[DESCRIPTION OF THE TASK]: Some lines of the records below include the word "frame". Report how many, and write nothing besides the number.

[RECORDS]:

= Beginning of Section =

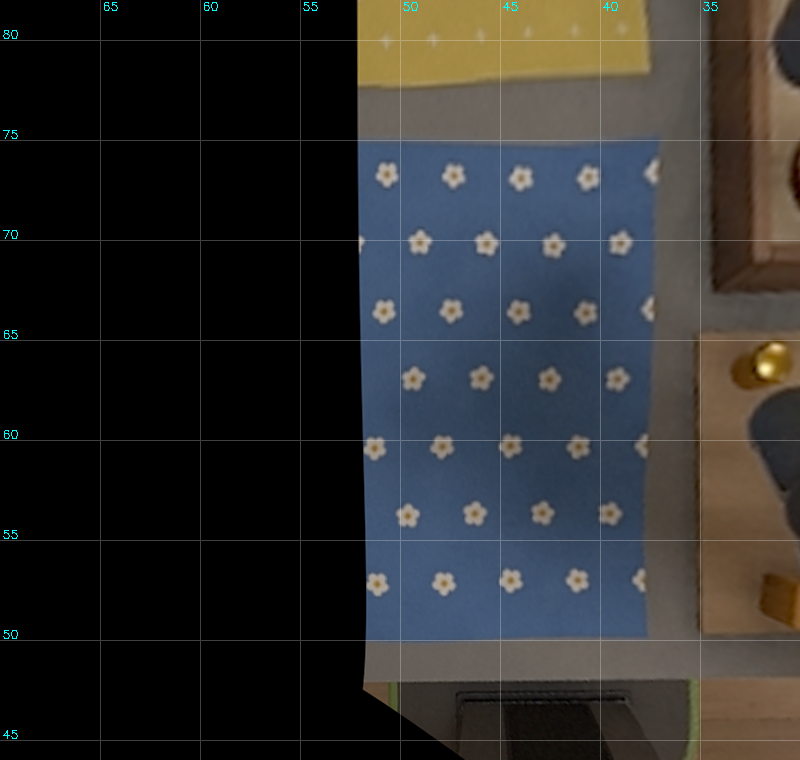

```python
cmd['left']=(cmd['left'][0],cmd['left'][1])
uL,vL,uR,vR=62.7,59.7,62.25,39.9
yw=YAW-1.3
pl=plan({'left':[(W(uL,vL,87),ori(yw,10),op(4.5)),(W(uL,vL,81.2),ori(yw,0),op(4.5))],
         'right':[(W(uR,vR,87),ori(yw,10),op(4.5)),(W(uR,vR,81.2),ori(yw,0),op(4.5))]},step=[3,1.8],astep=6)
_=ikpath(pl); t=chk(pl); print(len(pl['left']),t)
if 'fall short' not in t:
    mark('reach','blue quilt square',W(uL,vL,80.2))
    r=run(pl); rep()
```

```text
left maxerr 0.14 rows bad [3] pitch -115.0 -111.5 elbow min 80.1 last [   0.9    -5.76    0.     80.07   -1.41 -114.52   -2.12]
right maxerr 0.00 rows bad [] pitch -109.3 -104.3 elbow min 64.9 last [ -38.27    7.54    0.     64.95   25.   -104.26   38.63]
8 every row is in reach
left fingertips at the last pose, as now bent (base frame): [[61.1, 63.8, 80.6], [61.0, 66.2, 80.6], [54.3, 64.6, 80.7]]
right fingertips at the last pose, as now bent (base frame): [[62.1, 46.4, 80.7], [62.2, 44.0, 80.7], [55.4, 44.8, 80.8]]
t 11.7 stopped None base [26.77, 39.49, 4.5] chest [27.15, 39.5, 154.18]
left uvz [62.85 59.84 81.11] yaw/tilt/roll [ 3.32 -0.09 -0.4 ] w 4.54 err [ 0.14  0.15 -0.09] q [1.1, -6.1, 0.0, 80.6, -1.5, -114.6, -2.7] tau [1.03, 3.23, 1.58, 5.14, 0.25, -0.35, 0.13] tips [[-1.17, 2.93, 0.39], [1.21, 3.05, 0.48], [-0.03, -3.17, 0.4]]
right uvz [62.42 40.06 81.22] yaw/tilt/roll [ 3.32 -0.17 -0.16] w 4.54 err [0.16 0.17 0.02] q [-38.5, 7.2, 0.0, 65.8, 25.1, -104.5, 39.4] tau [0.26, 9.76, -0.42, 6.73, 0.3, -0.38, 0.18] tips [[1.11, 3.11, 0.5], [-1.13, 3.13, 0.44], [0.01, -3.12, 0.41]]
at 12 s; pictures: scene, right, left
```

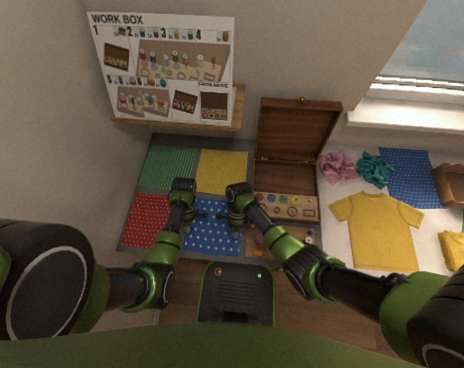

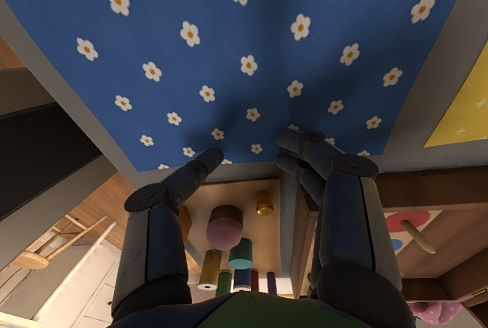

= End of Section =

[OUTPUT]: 2